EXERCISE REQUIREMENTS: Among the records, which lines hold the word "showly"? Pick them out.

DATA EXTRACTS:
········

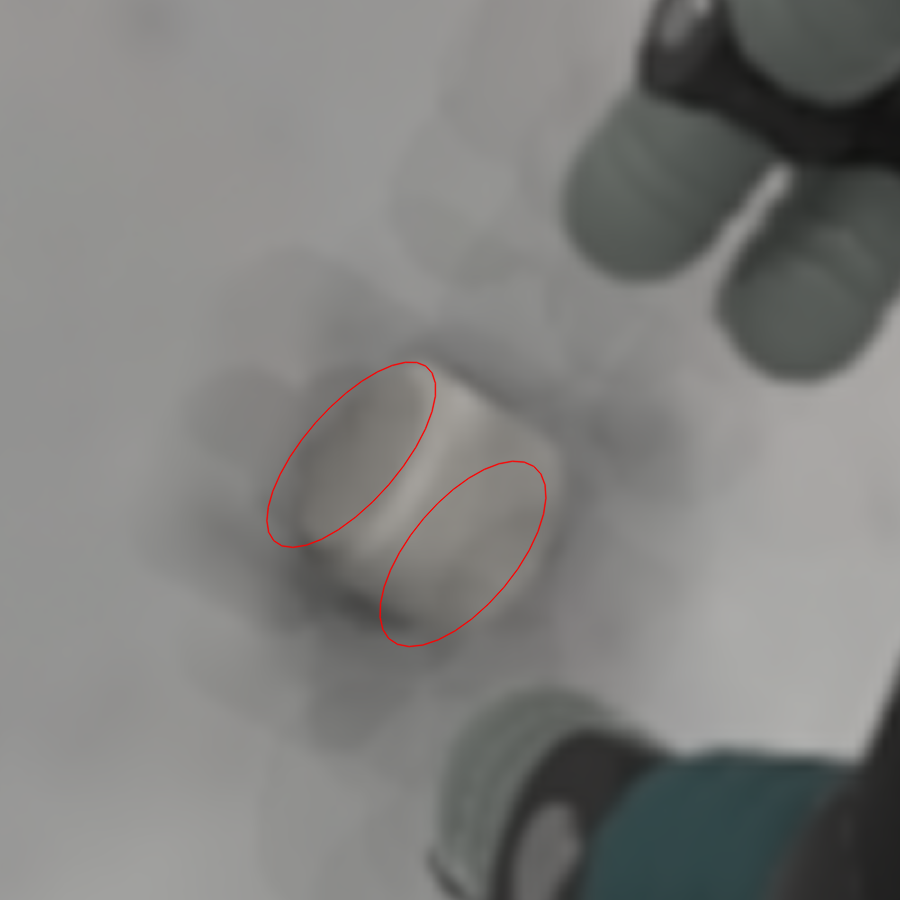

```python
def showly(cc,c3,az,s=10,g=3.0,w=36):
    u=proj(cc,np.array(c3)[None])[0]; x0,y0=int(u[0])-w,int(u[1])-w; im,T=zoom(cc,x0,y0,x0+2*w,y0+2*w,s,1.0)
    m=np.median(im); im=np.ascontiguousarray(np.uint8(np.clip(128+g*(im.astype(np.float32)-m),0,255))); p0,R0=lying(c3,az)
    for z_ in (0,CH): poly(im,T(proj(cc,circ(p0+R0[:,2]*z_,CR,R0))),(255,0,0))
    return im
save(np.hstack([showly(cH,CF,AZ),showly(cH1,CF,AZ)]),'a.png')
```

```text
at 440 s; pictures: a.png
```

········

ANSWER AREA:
def showly(cc,c3,az,s=10,g=3.0,w=36):
save(np.hstack([showly(cH,CF,AZ),showly(cH1,CF,AZ)]),'a.png')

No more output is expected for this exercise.